On parle beaucoup en ce moment du maïs BT863 de Monsanto, dont on se demande si, des fois, il ne pourrait pas être un tout petit peu dangereux à la consommation, suite à la relecture par des experts indépendants d’études sur des rats qui avaient été commandées par Monsanto.
Une séquence du film documentaire Alerte à Babylone montre comment, le 14 décembre 2004, la Commission du Génie Biomoléculaire reçoit la presse pour lui annoncer sa décision d’autoriser la commercialisation en France de ce maïs génétiquement modifié BT863. La Commission du Génie Biomoléculaire est l’autorité scientifique d’évaluation des risques liés aux OGM. C’est elle qui donne un avis d’expert sur la dangerosité ou l’innocuité des organismes génétiquement modifiés susceptibles d’être « disséminés » en France.
Le Maïs BT est un maïs auquel on a transféré des gènes d’une bactérie capable de produire un insecticide naturel. Le maïs est alors capable de produire son propre insecticide, ce qui le protège de ses parasites. Ce qui pourrait aussi le rendre très dangereux pour la santé, d’autant que les doses d’insecticide produites par ce maïs sont très supérieures aux doses communément pulvérisées sur les champs, et surtout, sont diffusées à l’intérieur de la plante, et non pas simplement à sa surface. Il y a aussi d’autres raisons théoriques pour lesquelles une telle plante pourrait être dangereuse pour la santé, mais c’est un peu long à expliquer.

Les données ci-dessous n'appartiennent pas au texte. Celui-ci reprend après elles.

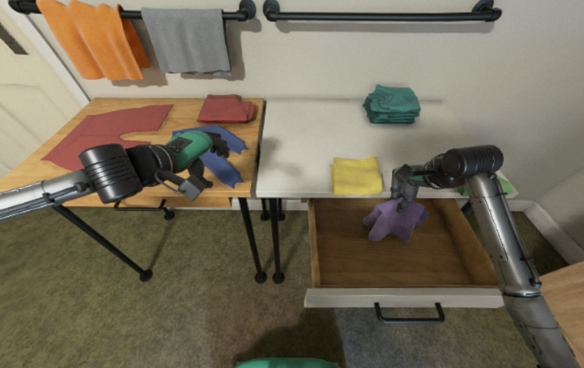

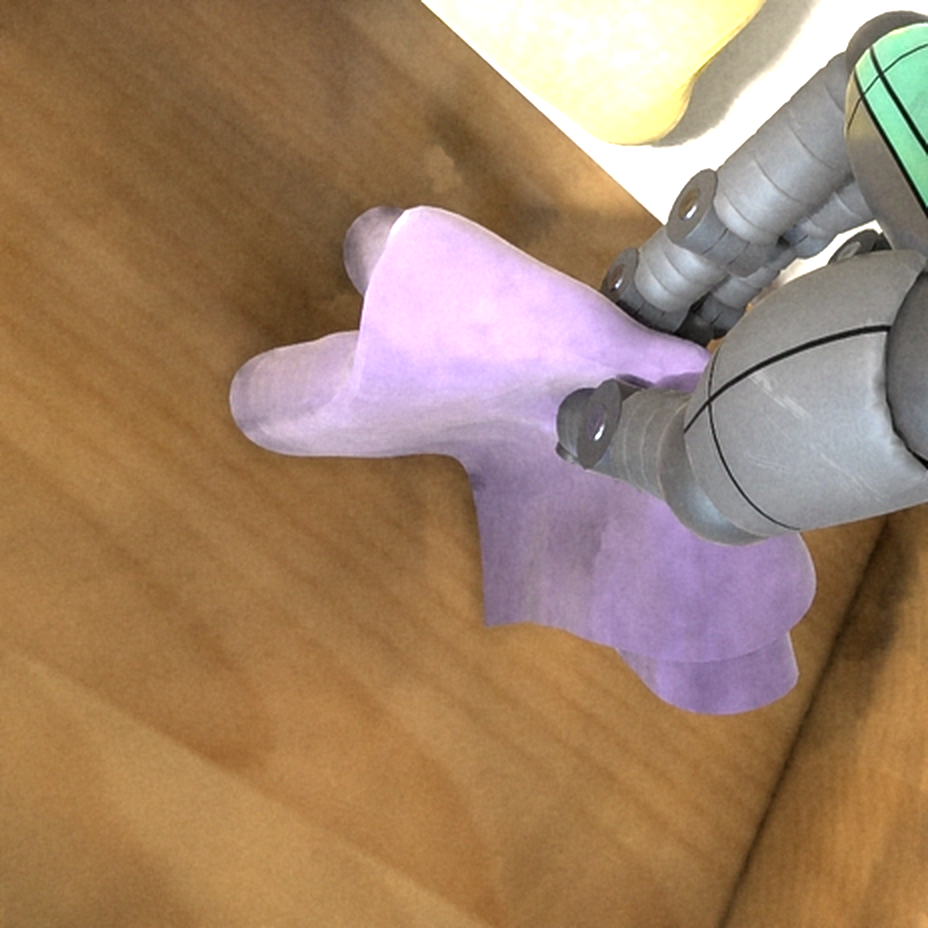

L’étude sur laquelle se base la Commission pour autoriser le maïs BT 863 porte sur plusieurs centaines de rats, mais, lors de la présentation à la presse, Marc Fellous, son président, se contente de présenter aux journalistes présents un tableau sur lequel figurent les résultats de mesure de globules blancs de 9 rats nourris au maïs Monsanto. Voici la retranscription de la séance :
Marc Fellous : « nous avons jugé que c’était une bonne manière de vous présenter un peu scientifiquement comment nous avons abordé un sujet difficile (il montre un tableau représentant un ensemble de points rassemblés par colonnes)… Alors, l’exposé se fera avec moi-même, et puis monsieur Antoine Messean qui est vice-président de la CGB.»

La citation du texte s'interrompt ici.